The new leadership is predominantly composed of older, conservative candidates or cautious reformers like the new vice-premier in charge of economic affairs, Wang Qishan, who will head the Party's graft-busting body, the Central Commission for Discipline Inspection.
However, analysts said Qi's scope to make a difference via continued economic reforms was still limited.
China analyst Willy Wo-lap Lam said reforms to the household registration system, which discriminates against hundreds of millions of rural households, were unlikely over the next five years, when many of the new standing committee members will have reached retirement age and be ineligible for a second term.
"Wen Jiabao and Li Keqiang have both pledged to help the private sector, and to inject more market elements into the economy, partly to create a more level playing field," Lam said. "But the obstacles are formidable."
"Many state-owned enterprises are controlled by power blocs in the Party, or by the princelings," Lam said, in a reference to the sons and daughters of veteran Party leaders.
Two reform-minded candidates, Guangdong provincial Party chief Wang Yang and Party organization head Li Yuanchao, as well as the only woman candidate, Liu Yandong, were rejected from the list of 10 candidates for the elite decision-making Politburo Standing Committee.
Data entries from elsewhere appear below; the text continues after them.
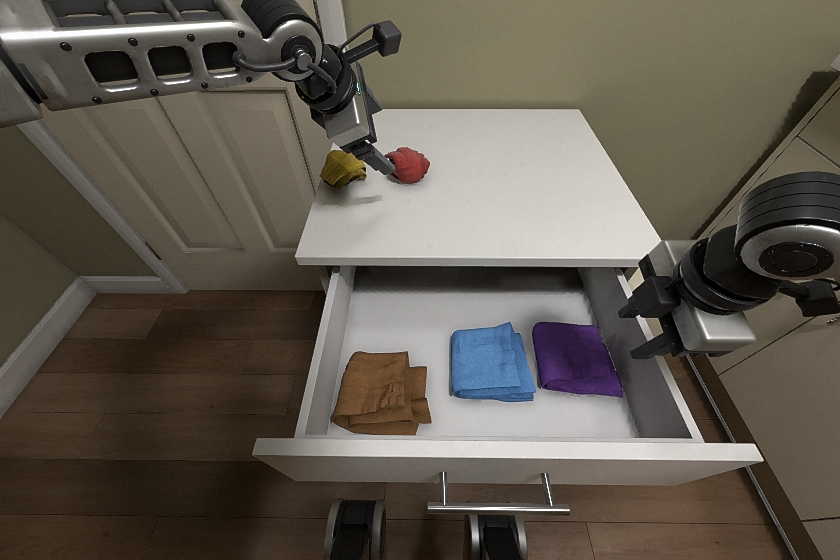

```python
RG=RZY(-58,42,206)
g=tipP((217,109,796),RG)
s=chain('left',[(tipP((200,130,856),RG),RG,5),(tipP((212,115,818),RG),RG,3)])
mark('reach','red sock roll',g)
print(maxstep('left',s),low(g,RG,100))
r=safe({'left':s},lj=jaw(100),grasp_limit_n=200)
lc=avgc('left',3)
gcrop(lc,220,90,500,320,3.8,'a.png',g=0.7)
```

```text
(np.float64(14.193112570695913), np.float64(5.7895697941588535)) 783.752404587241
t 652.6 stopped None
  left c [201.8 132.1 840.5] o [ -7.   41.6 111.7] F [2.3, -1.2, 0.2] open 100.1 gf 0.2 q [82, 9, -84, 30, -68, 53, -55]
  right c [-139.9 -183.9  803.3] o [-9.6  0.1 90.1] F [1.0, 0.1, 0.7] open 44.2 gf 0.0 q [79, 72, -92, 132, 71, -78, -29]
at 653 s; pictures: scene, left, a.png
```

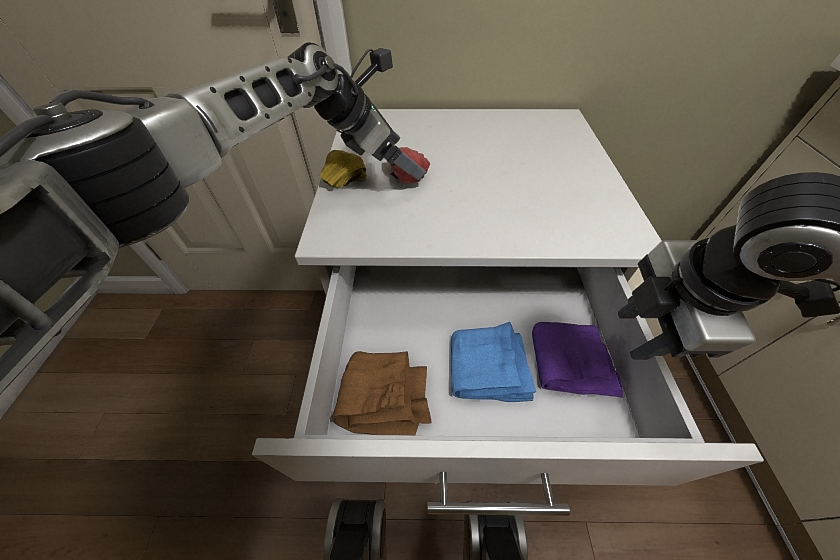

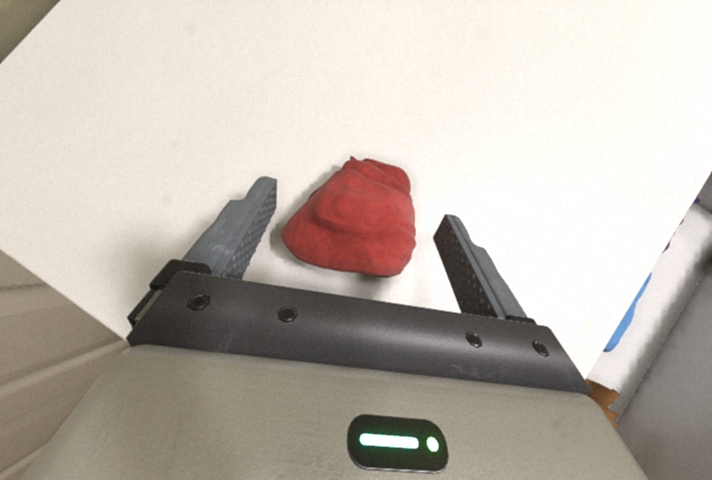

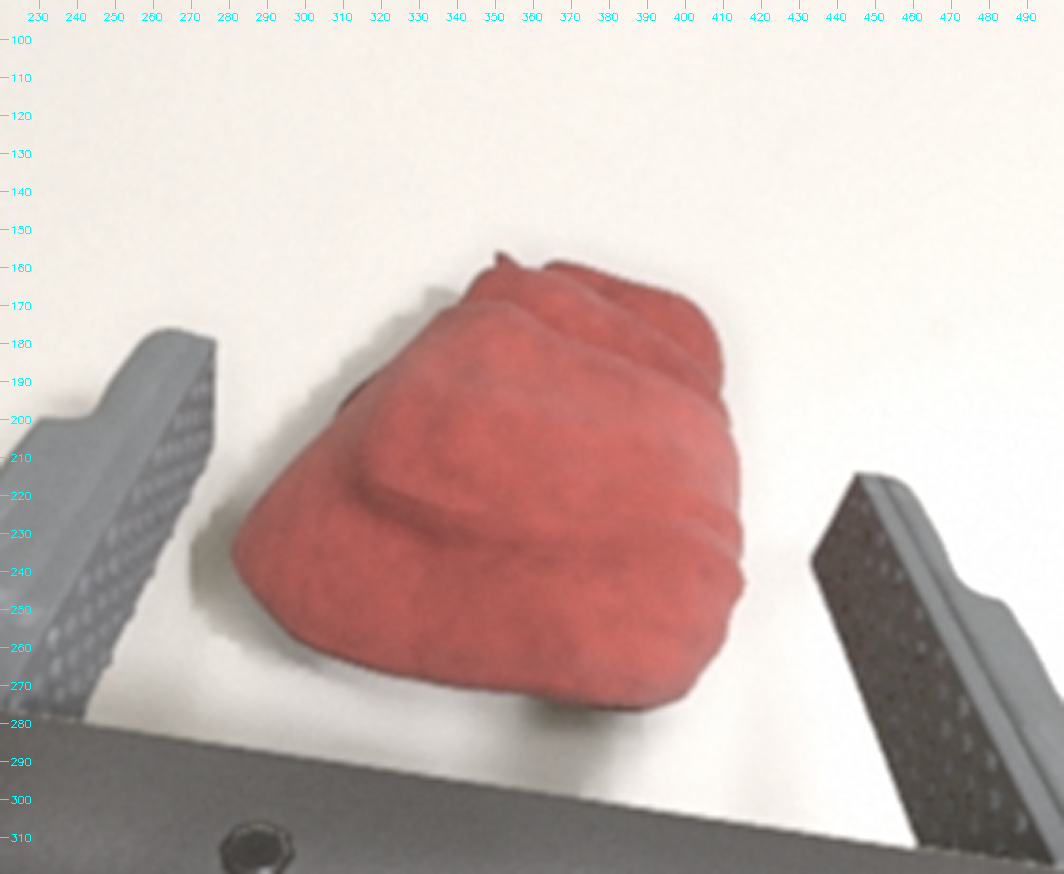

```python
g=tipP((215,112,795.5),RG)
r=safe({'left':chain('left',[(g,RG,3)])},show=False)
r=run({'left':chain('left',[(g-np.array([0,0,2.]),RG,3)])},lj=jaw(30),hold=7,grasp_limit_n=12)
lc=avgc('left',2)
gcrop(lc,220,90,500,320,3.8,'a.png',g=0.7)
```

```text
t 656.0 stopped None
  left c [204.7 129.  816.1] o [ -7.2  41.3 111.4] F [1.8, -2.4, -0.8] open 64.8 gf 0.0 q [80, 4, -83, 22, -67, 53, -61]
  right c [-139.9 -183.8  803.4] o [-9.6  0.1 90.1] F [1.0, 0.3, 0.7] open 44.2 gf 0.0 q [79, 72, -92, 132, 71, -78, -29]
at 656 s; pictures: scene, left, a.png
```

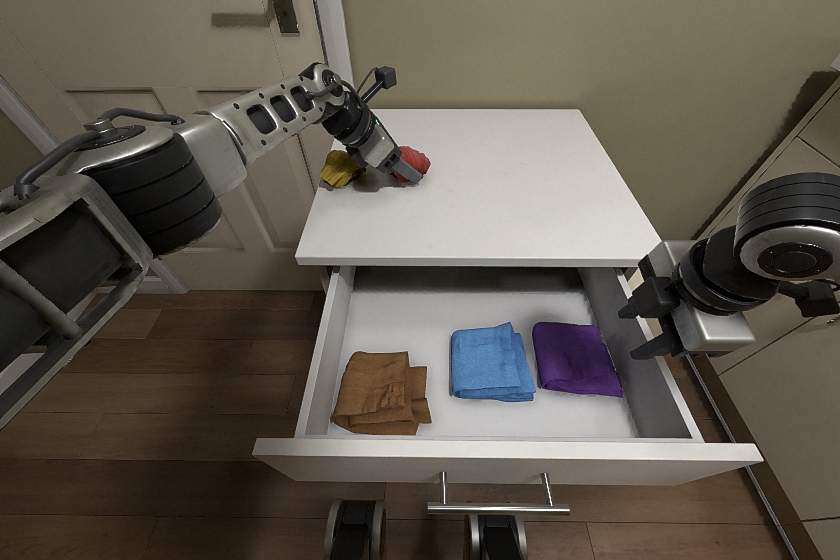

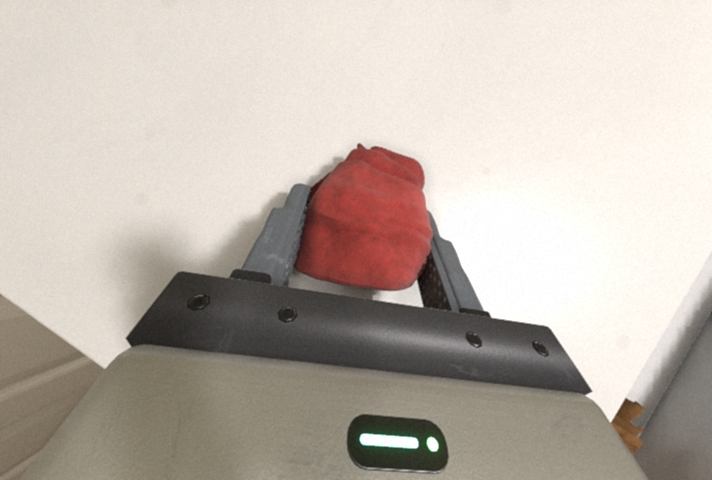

Meanwhile, the promotion of former propaganda czar Liu Yunshan to the standing committee suggests that tight controls over mainstream media and the Internet will continue.
"Liu Yunshan is a...ghost from the past with no inkling of what the 21st century is all about," Lam said.
"But he has won the support of both former president Jiang Zemin and Hu Jintao for doing effective public relations for them, for example, he has faithfully executed Hu's campaign to modernize and popularize Marxism."
Experts said China's new leadership, which came amid factional strife in the wake of the biggest political scandal in more than two decades, was necessarily divided, because a polarized Party was now seeking conservative candidates who would do nothing rash.
Xi, in his speech on taking over as General Secretary and as head of the Central Military Commission, warned of "severe challenges" ahead for China, including a growing gap between the political elite and the ordinary people.
"Under the new conditions, our party faces many severe challenges, and there are also many pressing problems within the party that need to be resolved," he said in a live broadcast on state-run broadcaster CCTV.
He singled out "particularly corruption [and] being divorced from the people" as challenges facing the Party.
Hong Kong-based political commentator Fang Dehao said the new leadership would likely focus on the economy as a safe way forward, however.
"We won't see any real political reforms," Fang said. "Overall, they will continue with the principle of stability at all costs."
"There will likely be some differences of opinion between them, but I think there is a strong enough consensus to preserve stability in the running of Party affairs."
Zhou Xiaozheng, a retired professor at the People's University in Beijing, said China would need a stronger personality than Xi's to embark on any major program of reform.
"Political reform in China is very hard, and would need a strong personality like Deng Xiaoping's to push it through," Zhou said. "Political reform...would damage the Party's own interests."
Based on the strict order of precedence observed by Party etiquette, North Korean-trained economist Zhang Dejiang will likely head the National People's Congress, while Shanghai Party chief Yu Zhengsheng is expected to head its sister body, the Chinese People's Political Consultative Conference.
Tianjin Party chief Zhang Gaoli's promotion is largely seen as a reward for seniority, in the absence of reform-minded candidates.
A veteran commentator for the Party's own newspaper, surnamed Wang, said the new standing committee was notably short of real leadership figures.
"People with real leadership quality are unlikely to have got this far in the past two decades [of China's history]," he said. "They would have been weeded out."
"Those with some talent, like Wang Yang and Li Yuanchao, the earliest kind [of reformers] are all gone now."